Today, another paradigm shift is happening as high resolution GC-MS instruments are providing improvements in both targeted acquisition and unknown compound identification in fields such as metabolomics, food and environmental. This shift in technology accelerated with the invention of the Orbitrap mass analyzer, which was developed by Alexander Makarov, first introduced for liquid chromatography (LC) in 2005 and commercially adapted to GC in 2015.

Simplifying High Performance Targeted Acquisition

There are two characteristics of the Orbitrap that make it really interesting for quantitative analysis: 1) it provides high resolution accurate mass capabilities without sacrificing linear dynamic range, and 2) it provides detection limits in full-scan that are much lower than a single quad and on par with a triple quad operating in SRM. The ability to detect compounds at lower concentrations in full-scan is due to the higher selectivity against matrix allowed by high resolution acquisition.

For applications such as environmental and food contaminant screening where detection at low concentration is needed on a large number of compounds, full-scan single quadrupole acquisition might not be selective enough, and triple quadrupole acquisition might not be practical when too many SRM transitions are required.
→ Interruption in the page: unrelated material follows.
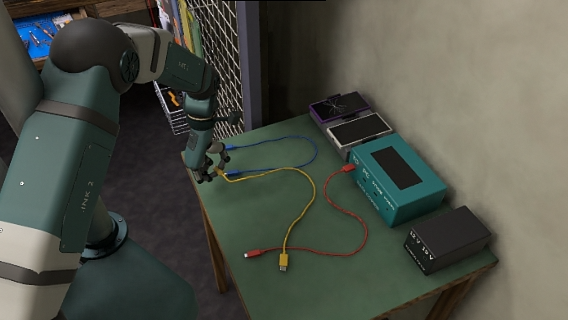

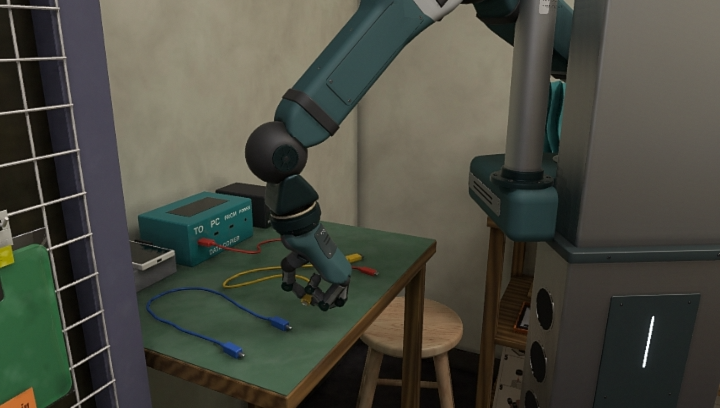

GC-Orbitrap gives the best of both worlds: high selectivity screening with a single, easy-to-setup full-scan acquisition.

Unknown Compound Identification

Accurate mass instruments truly shine when it comes to unknown identification, and this is especially true of the Orbitrap mass analyzer. Like with their unit resolution counterparts, identification based on searching against spectral libraries is very helpful on high resolution instruments. An additional benefit of high resolution is that it can increase the number of compounds in a sample that give a clean spectrum because of its ability to spectrally resolve ions of co-eluting compounds, improving library search results.

Additionally, confirmation of a library hit can be achieved on accurate mass instruments by comparing an acquired molecular ion to the theoretical mass of the library hit, which will typically only show small variation in the fourth decimal place on the Orbitrap for a correct match. The acquired molecular isotopic pattern can then be compared with the theoretical pattern from the proposed formula to add further confidence in the identification. This step is particularly useful at the very high resolving powers of the Orbitrap since you can begin elucidating the fine isotopic pattern (e.g. 13C from 15N), which can confirm the types and numbers of elements in the unknown formula.

 Harnessing Information Rich Data

Luckily, all of these processes are fully automated in software like TraceFinder (Thermo Scientific) to allow more comprehensive screening combined with higher confidence identification, without increasing the workload of the bench-chemist. In addition, advanced statistical software like Compound Discoverer (Thermo Scientific) has been developed to take advantage of the more information-rich data high resolution systems produce, so research avenues such as metabolomics will be able to find and identify critical compounds that likely would have been missed with other approaches. These developments in both GC-MS software and hardware together are creating new advantages for the routine lab and are allowing for more comprehensive studies in the research lab, making the fast adoption of high resolution GC-MS likely to continue into the future.